BearSD said:
CNHTH said:
golden sloth said:
If Cal had a weekly nationally televised afternoon game we too would have viewership that large. Which is why I ignore it. It is not linear to anything other than who fox wants you to watch.
I'm not happy about it, but what matters more than anything else in college sports is money.
Who Fox wants you to watch matters because Fox pays billions to the Big Ten and engineered the contracts by which CBS and NBC will also pay billions to the Big Ten. Cal and Stanford would be in the Big Ten if Fox wanted you to watch those teams.
Cal and Stanford are fortunate that ESPN thinks they are worth ACC-level money. UU, CU, UA, and ASU got similarly lucky. OSU and WSU did not. So yeah, what the TV bean counters want us to watch matters, unfortunately.
I don't disagree with you on most but the glaring issue for me is…
The big ten sold its gor to fox, nbc, and cbs for a collective 1.1 billion per year.
The big ten has 98 games that qualify for that each year. Each game is 4 quarters. Each quarter has roughly 4 commercial breaks. Each commercial break has an average of 3 network (not local commercials). Fox commercials on cfb saturday (the prime time national slot are 110k per)… so even if we use the high end for commercial revenue on national games… we get 510 million in ad revenue across 4704 commercials split between 3 networks meaning the valuation is half of what those 3 paid.

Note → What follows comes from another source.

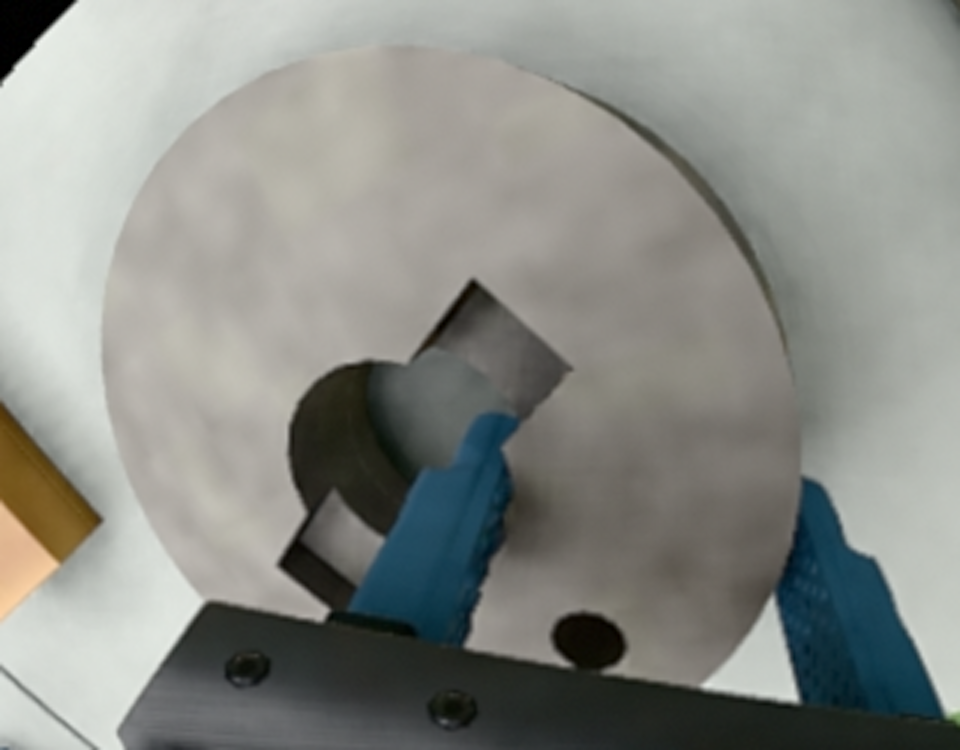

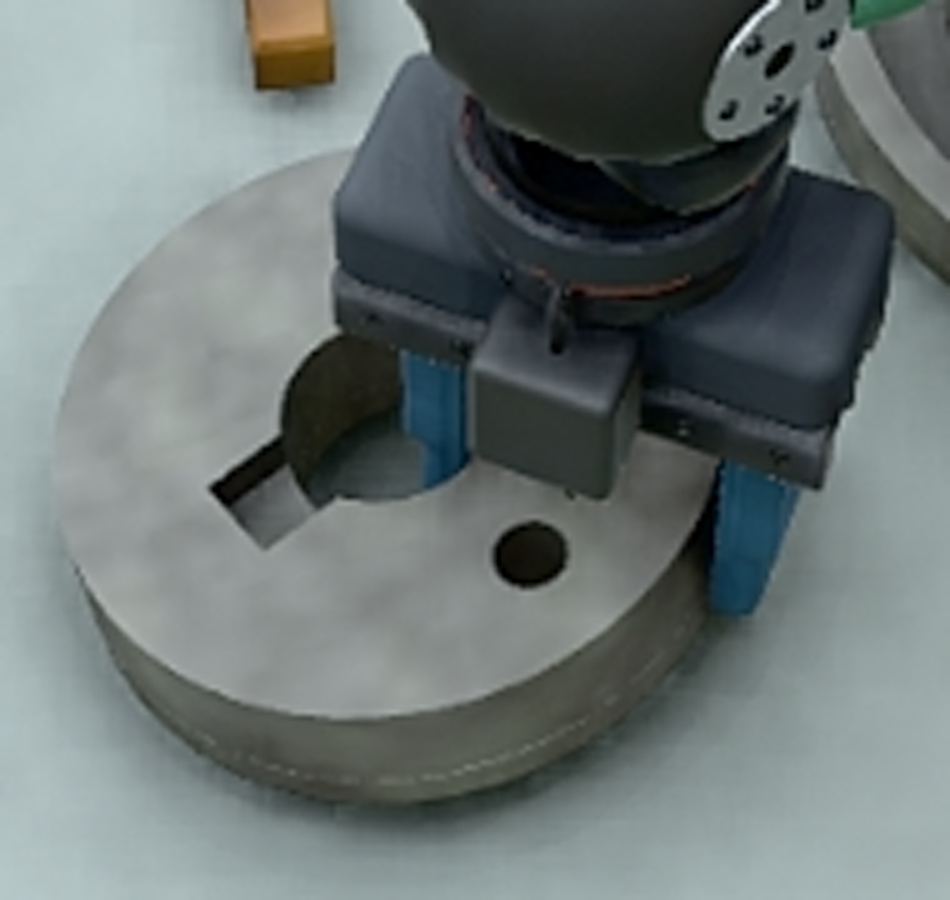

In the case of fox they paid 300 million for 16 games my guess is they will all be prime time so 110k per ad seems fair. Let's say they have 5 commercial breaks per quarter. That's 141mm in ad revenue in those games. And again (and even worse) it appears on paper that they paid more than twice the assessed value. Imagine being the poor guy who has to run the fox networks audits?
Presently they turn a slight profit because of the money they get from Comcast and other regional providers for subscriptions which are bundled with all of the fox channels. There is no fox sports stand alone option you have to buy the whole shebang.
And in a streaming scenario. Which is inevitable. They don't get the extra money from regional carriers so they would have to pass on that bill to consumers. Which in the case of the big 10 is about 2 million viewer average per school. So essentially even if they unbundled and sold fox big ten as a stand alone they would have to sell it to all 2 million viewers for 25 bucks a pop and force the viewers to sit through even more advertising than thru already do just to turn a profit. But that's actually not the reality.
You would have fox, cbs, and nbc separate; with fox having to charge viewers for streaming separately.
And the reality with fox is that if you include the bundle model they use they are in the hole 4-5 billion a year without regionals. Which means they would need to charge viewers 80 dollars a year for Fox News and fox sports.
I dunno. It doesn't seem like it pencils from what I've seen and at face value it appears they paid double the gors actual value which is ironic because the big ten gor was sold for roughly double the value of every other p5 gor. Meaning the big ten isn't actually worth double, fox just paid double.
Which if I was an auditor would be a huge red flag in addition to the rise of streaming live media.